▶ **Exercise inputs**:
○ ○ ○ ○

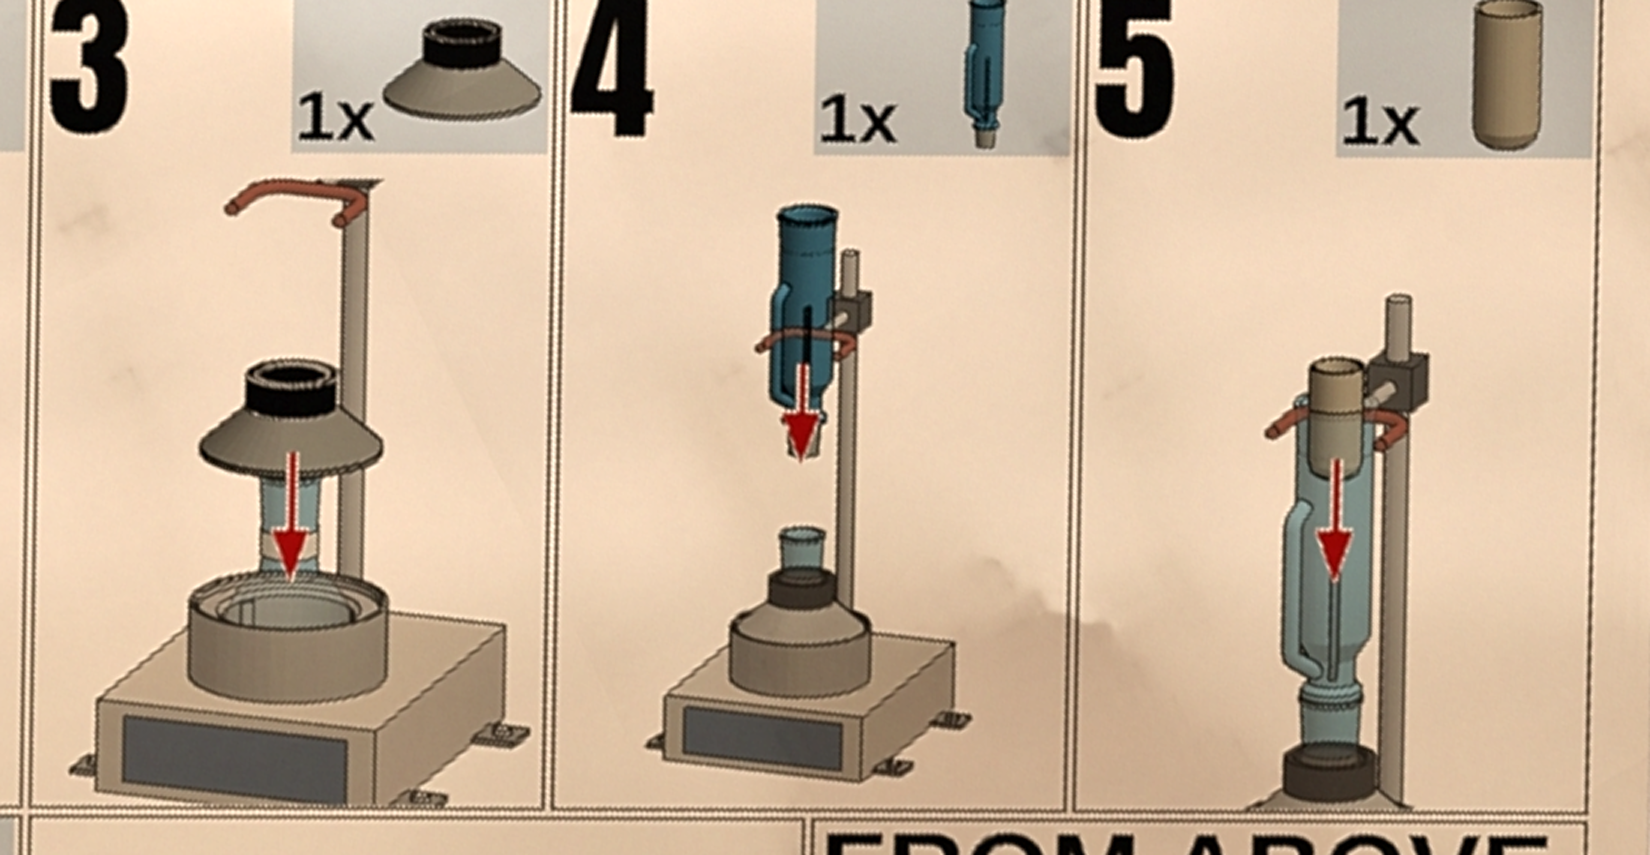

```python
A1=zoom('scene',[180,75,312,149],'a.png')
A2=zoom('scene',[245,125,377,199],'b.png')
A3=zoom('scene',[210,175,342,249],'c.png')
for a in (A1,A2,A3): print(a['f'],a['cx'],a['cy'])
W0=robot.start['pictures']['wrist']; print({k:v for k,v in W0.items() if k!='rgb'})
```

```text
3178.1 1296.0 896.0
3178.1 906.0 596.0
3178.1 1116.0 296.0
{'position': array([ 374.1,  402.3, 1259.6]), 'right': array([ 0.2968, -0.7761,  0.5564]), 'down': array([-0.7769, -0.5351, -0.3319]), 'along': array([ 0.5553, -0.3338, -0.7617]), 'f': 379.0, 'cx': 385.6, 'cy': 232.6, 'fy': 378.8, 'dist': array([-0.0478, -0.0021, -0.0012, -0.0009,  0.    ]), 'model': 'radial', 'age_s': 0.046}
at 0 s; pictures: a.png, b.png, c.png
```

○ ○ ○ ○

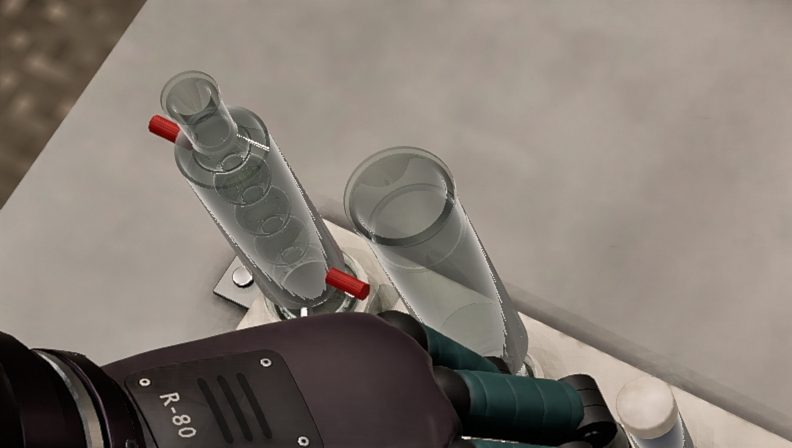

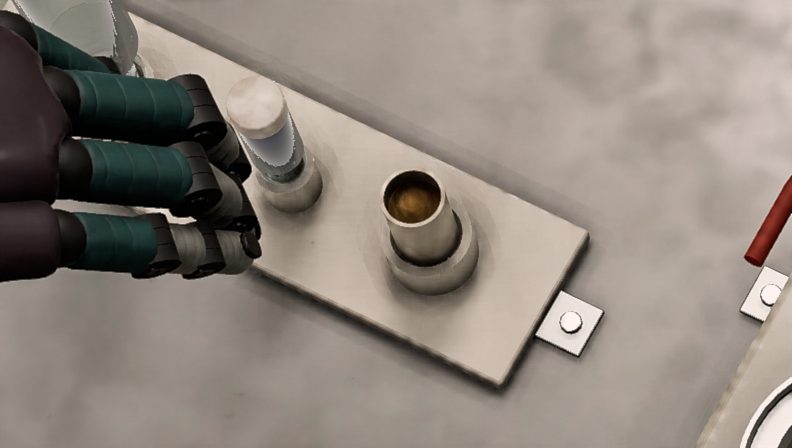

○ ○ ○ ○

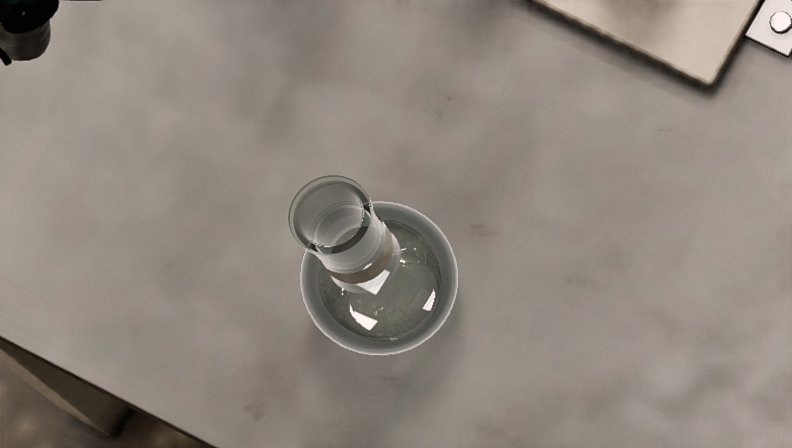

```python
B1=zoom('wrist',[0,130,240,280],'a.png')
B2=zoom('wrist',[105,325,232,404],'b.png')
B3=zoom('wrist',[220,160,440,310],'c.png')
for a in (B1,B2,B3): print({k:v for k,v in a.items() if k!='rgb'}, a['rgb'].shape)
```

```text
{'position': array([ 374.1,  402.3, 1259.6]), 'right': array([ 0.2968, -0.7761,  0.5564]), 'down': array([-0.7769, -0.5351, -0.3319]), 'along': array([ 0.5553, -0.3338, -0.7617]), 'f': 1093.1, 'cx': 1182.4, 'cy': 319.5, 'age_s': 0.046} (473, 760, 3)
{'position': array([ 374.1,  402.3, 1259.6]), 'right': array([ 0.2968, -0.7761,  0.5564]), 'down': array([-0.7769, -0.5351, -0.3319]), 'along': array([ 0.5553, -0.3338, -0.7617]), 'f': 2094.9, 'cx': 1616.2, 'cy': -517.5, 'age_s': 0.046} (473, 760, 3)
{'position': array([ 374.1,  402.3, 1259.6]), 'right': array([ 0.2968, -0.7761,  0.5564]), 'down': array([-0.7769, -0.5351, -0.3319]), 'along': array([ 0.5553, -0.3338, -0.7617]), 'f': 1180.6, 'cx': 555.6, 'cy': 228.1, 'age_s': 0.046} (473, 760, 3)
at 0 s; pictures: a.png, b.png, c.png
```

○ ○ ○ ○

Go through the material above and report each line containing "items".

W0=robot.start['pictures']['wrist']; print({k:v for k,v in W0.items() if k!='rgb'})
for a in (B1,B2,B3): print({k:v for k,v in a.items() if k!='rgb'}, a['rgb'].shape)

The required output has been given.